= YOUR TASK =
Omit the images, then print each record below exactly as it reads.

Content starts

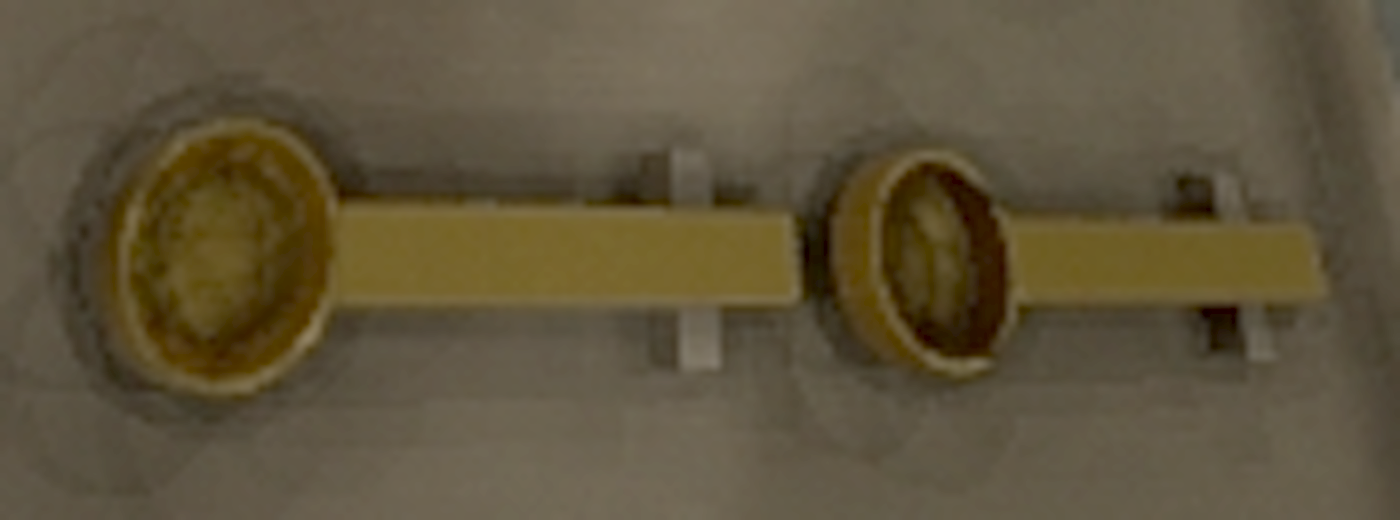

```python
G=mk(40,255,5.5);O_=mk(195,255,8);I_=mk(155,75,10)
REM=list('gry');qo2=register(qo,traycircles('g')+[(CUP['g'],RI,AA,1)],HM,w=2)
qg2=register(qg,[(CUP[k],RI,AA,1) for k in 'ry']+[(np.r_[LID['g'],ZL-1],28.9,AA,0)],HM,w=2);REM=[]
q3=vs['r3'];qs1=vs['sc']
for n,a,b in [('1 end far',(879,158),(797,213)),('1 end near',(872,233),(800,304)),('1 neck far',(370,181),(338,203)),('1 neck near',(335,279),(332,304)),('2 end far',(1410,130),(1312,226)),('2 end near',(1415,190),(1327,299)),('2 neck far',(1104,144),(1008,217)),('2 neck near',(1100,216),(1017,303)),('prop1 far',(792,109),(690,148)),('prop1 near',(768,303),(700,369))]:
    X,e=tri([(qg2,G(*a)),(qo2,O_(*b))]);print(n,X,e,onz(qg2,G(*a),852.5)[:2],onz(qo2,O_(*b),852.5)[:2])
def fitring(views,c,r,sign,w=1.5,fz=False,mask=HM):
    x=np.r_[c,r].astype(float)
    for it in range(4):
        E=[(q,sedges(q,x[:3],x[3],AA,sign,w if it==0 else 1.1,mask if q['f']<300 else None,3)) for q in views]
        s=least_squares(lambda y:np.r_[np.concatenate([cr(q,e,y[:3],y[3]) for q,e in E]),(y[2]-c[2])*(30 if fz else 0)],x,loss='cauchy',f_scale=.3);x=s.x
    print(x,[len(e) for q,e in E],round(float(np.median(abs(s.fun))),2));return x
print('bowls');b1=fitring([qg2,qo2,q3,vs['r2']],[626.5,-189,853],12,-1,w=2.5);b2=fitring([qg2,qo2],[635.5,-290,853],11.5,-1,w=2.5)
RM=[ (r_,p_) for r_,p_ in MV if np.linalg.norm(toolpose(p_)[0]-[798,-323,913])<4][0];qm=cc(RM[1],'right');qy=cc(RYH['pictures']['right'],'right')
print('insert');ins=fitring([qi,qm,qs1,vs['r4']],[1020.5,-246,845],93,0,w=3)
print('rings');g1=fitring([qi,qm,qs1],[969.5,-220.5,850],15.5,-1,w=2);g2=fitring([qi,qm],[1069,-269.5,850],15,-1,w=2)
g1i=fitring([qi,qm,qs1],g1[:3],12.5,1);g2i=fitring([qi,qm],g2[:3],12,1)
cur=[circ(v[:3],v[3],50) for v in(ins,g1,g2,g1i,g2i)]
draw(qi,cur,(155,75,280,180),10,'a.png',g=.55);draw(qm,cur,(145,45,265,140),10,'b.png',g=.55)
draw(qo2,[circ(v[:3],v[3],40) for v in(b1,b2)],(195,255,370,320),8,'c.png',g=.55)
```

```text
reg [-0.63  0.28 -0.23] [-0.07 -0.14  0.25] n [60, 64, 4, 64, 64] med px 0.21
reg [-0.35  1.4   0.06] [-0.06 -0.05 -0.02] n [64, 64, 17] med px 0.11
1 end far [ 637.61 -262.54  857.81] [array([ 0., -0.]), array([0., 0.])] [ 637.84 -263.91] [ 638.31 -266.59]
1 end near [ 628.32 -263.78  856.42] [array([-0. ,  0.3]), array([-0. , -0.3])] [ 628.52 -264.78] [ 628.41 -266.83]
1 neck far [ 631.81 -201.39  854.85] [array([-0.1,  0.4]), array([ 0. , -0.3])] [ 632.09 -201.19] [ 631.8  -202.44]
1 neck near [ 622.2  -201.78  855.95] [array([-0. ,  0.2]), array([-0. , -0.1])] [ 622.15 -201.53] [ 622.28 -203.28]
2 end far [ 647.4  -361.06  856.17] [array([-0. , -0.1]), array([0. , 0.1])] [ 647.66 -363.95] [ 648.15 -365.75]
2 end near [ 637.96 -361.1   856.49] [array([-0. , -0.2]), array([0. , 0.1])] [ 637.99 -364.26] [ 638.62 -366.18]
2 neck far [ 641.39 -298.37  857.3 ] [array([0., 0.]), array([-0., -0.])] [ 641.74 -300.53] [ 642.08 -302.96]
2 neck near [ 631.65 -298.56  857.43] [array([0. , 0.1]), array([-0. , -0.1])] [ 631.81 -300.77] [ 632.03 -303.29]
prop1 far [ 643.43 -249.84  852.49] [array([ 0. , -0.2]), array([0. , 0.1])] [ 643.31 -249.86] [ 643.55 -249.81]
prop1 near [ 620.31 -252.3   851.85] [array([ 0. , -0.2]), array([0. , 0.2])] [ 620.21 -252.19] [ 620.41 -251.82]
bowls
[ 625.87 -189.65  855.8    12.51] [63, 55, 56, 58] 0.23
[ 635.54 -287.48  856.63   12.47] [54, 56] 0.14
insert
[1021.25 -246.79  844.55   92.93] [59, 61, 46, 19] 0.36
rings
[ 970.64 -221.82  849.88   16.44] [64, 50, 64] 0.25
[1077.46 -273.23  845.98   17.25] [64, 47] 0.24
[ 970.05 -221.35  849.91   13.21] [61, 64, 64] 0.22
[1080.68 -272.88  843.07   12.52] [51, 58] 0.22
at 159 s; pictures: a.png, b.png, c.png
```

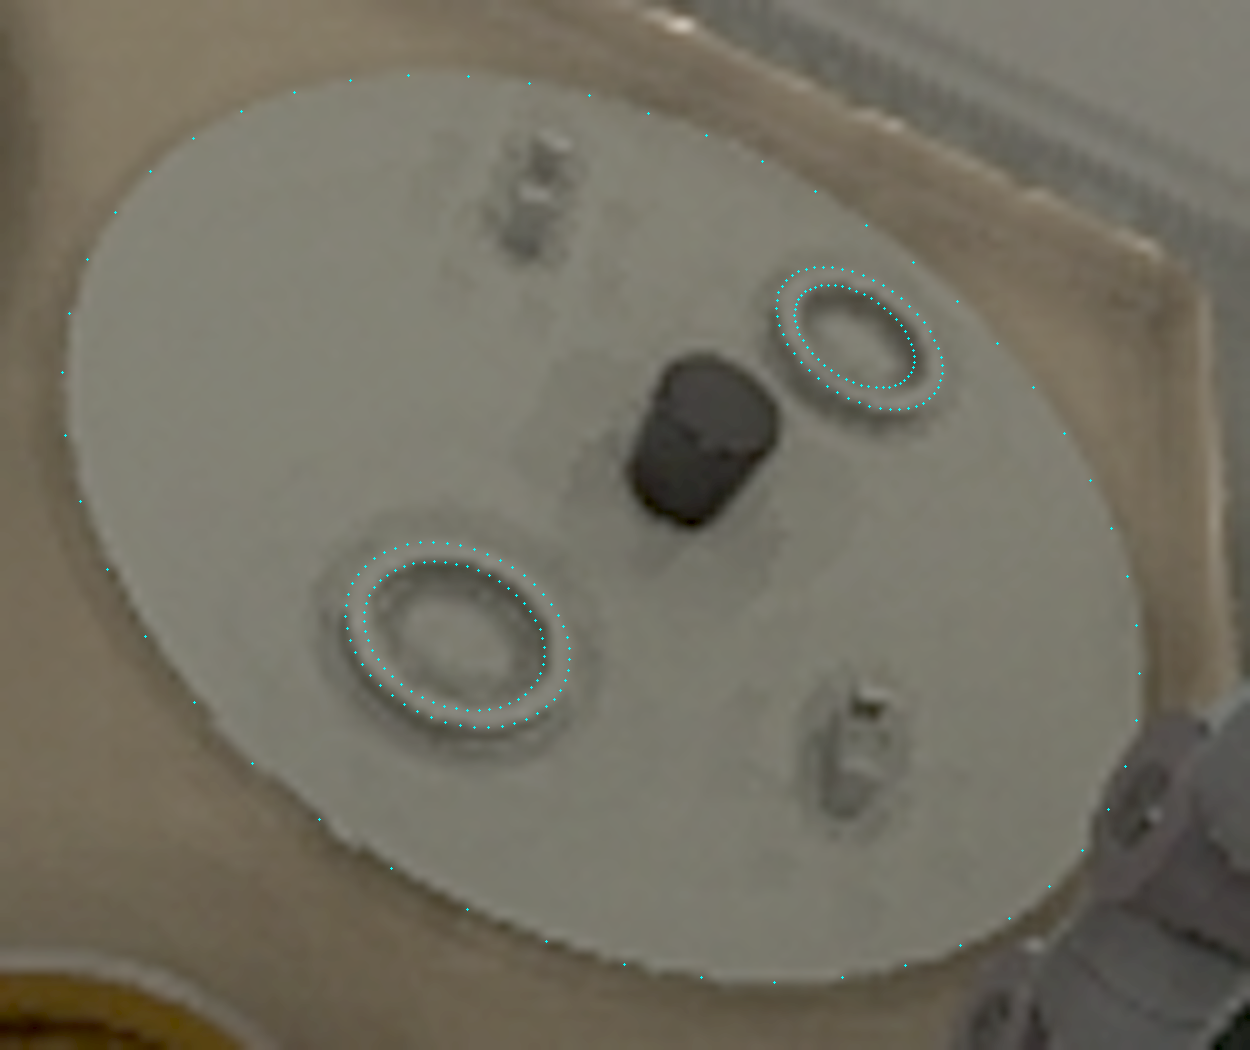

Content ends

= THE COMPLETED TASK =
```python
G=mk(40,255,5.5);O_=mk(195,255,8);I_=mk(155,75,10)
REM=list('gry');qo2=register(qo,traycircles('g')+[(CUP['g'],RI,AA,1)],HM,w=2)
qg2=register(qg,[(CUP[k],RI,AA,1) for k in 'ry']+[(np.r_[LID['g'],ZL-1],28.9,AA,0)],HM,w=2);REM=[]
q3=vs['r3'];qs1=vs['sc']
for n,a,b in [('1 end far',(879,158),(797,213)),('1 end near',(872,233),(800,304)),('1 neck far',(370,181),(338,203)),('1 neck near',(335,279),(332,304)),('2 end far',(1410,130),(1312,226)),('2 end near',(1415,190),(1327,299)),('2 neck far',(1104,144),(1008,217)),('2 neck near',(1100,216),(1017,303)),('prop1 far',(792,109),(690,148)),('prop1 near',(768,303),(700,369))]:
    X,e=tri([(qg2,G(*a)),(qo2,O_(*b))]);print(n,X,e,onz(qg2,G(*a),852.5)[:2],onz(qo2,O_(*b),852.5)[:2])
def fitring(views,c,r,sign,w=1.5,fz=False,mask=HM):
    x=np.r_[c,r].astype(float)
    for it in range(4):
        E=[(q,sedges(q,x[:3],x[3],AA,sign,w if it==0 else 1.1,mask if q['f']<300 else None,3)) for q in views]
        s=least_squares(lambda y:np.r_[np.concatenate([cr(q,e,y[:3],y[3]) for q,e in E]),(y[2]-c[2])*(30 if fz else 0)],x,loss='cauchy',f_scale=.3);x=s.x
    print(x,[len(e) for q,e in E],round(float(np.median(abs(s.fun))),2));return x
print('bowls');b1=fitring([qg2,qo2,q3,vs['r2']],[626.5,-189,853],12,-1,w=2.5);b2=fitring([qg2,qo2],[635.5,-290,853],11.5,-1,w=2.5)
RM=[ (r_,p_) for r_,p_ in MV if np.linalg.norm(toolpose(p_)[0]-[798,-323,913])<4][0];qm=cc(RM[1],'right');qy=cc(RYH['pictures']['right'],'right')
print('insert');ins=fitring([qi,qm,qs1,vs['r4']],[1020.5,-246,845],93,0,w=3)
print('rings');g1=fitring([qi,qm,qs1],[969.5,-220.5,850],15.5,-1,w=2);g2=fitring([qi,qm],[1069,-269.5,850],15,-1,w=2)
g1i=fitring([qi,qm,qs1],g1[:3],12.5,1);g2i=fitring([qi,qm],g2[:3],12,1)
cur=[circ(v[:3],v[3],50) for v in(ins,g1,g2,g1i,g2i)]
draw(qi,cur,(155,75,280,180),10,'a.png',g=.55);draw(qm,cur,(145,45,265,140),10,'b.png',g=.55)
draw(qo2,[circ(v[:3],v[3],40) for v in(b1,b2)],(195,255,370,320),8,'c.png',g=.55)
```

```text
reg [-0.63  0.28 -0.23] [-0.07 -0.14  0.25] n [60, 64, 4, 64, 64] med px 0.21
reg [-0.35  1.4   0.06] [-0.06 -0.05 -0.02] n [64, 64, 17] med px 0.11
1 end far [ 637.61 -262.54  857.81] [array([ 0., -0.]), array([0., 0.])] [ 637.84 -263.91] [ 638.31 -266.59]
1 end near [ 628.32 -263.78  856.42] [array([-0. ,  0.3]), array([-0. , -0.3])] [ 628.52 -264.78] [ 628.41 -266.83]
1 neck far [ 631.81 -201.39  854.85] [array([-0.1,  0.4]), array([ 0. , -0.3])] [ 632.09 -201.19] [ 631.8  -202.44]
1 neck near [ 622.2  -201.78  855.95] [array([-0. ,  0.2]), array([-0. , -0.1])] [ 622.15 -201.53] [ 622.28 -203.28]
2 end far [ 647.4  -361.06  856.17] [array([-0. , -0.1]), array([0. , 0.1])] [ 647.66 -363.95] [ 648.15 -365.75]
2 end near [ 637.96 -361.1   856.49] [array([-0. , -0.2]), array([0. , 0.1])] [ 637.99 -364.26] [ 638.62 -366.18]
2 neck far [ 641.39 -298.37  857.3 ] [array([0., 0.]), array([-0., -0.])] [ 641.74 -300.53] [ 642.08 -302.96]
2 neck near [ 631.65 -298.56  857.43] [array([0. , 0.1]), array([-0. , -0.1])] [ 631.81 -300.77] [ 632.03 -303.29]
prop1 far [ 643.43 -249.84  852.49] [array([ 0. , -0.2]), array([0. , 0.1])] [ 643.31 -249.86] [ 643.55 -249.81]
prop1 near [ 620.31 -252.3   851.85] [array([ 0. , -0.2]), array([0. , 0.2])] [ 620.21 -252.19] [ 620.41 -251.82]
bowls
[ 625.87 -189.65  855.8    12.51] [63, 55, 56, 58] 0.23
[ 635.54 -287.48  856.63   12.47] [54, 56] 0.14
insert
[1021.25 -246.79  844.55   92.93] [59, 61, 46, 19] 0.36
rings
[ 970.64 -221.82  849.88   16.44] [64, 50, 64] 0.25
[1077.46 -273.23  845.98   17.25] [64, 47] 0.24
[ 970.05 -221.35  849.91   13.21] [61, 64, 64] 0.22
[1080.68 -272.88  843.07   12.52] [51, 58] 0.22
at 159 s; pictures: a.png, b.png, c.png
```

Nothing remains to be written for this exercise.